Mass L. Rptr. Cite: 7 Mass. L. Rptr. 473

Venue Superior Court, Norfolk, SS

Judge (with first initial, no space for Sullivan, Dorsey, and Walsh): CONNOLLY

This case involves a medical malpractice claim brought by the plaintiffs, Dylan Keene, through his parents and next friends Kathleen and Robert Keene, against the defendants, Brigham &amp Women's Hospital, Inc., Harvard Community Health Plan and James R. Cooley, M.D. Through the course of discovery it was discovered that one or more records pertaining to Dylan Keene's care were missing from his medical records. On May 3, 1996, the court ordered Brigham & Women's Hospital to resurrect the missing records or, in the alternative, determine what might substitute for those records. The plaintiffs now move this court, pursuant to Mass.R.Civ.P. 37(b)(2)(C), to default Brigham & Women's Hospital and strike their charitable immunity affirmative defense for failure to comply with the court's order. As grounds for their motion, the plaintiffs contend that without the aforementioned records the plaintiffs cannot prove the alleged negligence nor determine which doctors or nurses were responsible for Dylan Keene's care.

BACKGROUND

Dylan Keene (Dylan), was born at Brigham & Women's Hospital (BWH) at or about 1: 07 a.m. on May 15, 1986. Shortly after his birth, Dylan exhibited signs of respiratory distress. Accordingly, blood tests were taken and showed Beta-Hemolytic Streptococci Group B. By twenty-four hours of age, Dylan was in septic shock and by twenty-six hours of age he began having seizures. Subsequent EEGs, CT imaging, and physical examination showed severe brain damage. It was later determined that Dylan contracted meningitis which allegedly resulted in severe developmental problems.

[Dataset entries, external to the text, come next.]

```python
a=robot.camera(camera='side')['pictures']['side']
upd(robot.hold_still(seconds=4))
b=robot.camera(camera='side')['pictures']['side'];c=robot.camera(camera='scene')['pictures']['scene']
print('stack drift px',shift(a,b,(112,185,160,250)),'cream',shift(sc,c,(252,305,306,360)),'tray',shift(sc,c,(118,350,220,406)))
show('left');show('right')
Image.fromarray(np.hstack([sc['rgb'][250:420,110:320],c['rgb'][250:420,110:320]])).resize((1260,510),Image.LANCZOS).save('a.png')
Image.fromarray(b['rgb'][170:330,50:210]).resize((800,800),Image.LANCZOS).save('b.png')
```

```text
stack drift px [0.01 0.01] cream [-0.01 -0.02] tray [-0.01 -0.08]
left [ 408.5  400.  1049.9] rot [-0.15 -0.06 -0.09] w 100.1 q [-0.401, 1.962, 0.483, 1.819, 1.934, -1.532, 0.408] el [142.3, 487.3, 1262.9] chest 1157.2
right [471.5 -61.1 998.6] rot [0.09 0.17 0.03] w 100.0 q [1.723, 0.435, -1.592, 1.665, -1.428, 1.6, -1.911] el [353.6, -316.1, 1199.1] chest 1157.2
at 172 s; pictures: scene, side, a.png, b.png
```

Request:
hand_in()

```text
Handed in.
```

On May 12, 1995, Dylan's parents, Kathleen and Robert Keene (the plaintiffs), instituted this action on Dylan's behalf against BWH, Harvard Community Health Plan (HCHP), Dr. Roger Hinkson (Dr. Hinkson), and Dr. Lesley Furlong (Dr. Furlong).3

Sometime after the litigation began, it was discovered that a record or records, ordinarily found within an infant's set of medical records, was missing from Dylan's file.4 More specifically, the record or records missing pertain to the care and treatment that Dylan received approximately eighteen to twenty hours after his birth.5

Once it was determined that one or more of the records from Dylan's file was missing, the focus of the litigation switched to the pediatric care given to Dylan during the period following his birth. As a result, the parties stipulated to the dismissal of Dr. Hinkson and Dr. Furlong in or about April of 1996. The plaintiffs then received leave to amend their complaint and add Dr. Cooley, a pediatrician, as a defendant.

In hopes of determining the names of Dylan's caregivers after his birth, plaintiffs served a notice to take a deposition pursuant to Mass.R.Civ.P. 30(b)(6) on October 18, 1995, requesting the names, addresses, licenses, and board certifications of any doctor, nurse, or any other person involved in the care of Dylan on May 15-16, 1986. To date, the hospital can, at best, identify those persons working on May 15-16, 1986, but cannot identify the persons who had responsibility for Dylan's care, and what care, if any, was rendered to him. All persons from whom discovery has been sought have indicated that they have no memory of Dylan or his care, since they do not have his medical records to refresh or jog their memories.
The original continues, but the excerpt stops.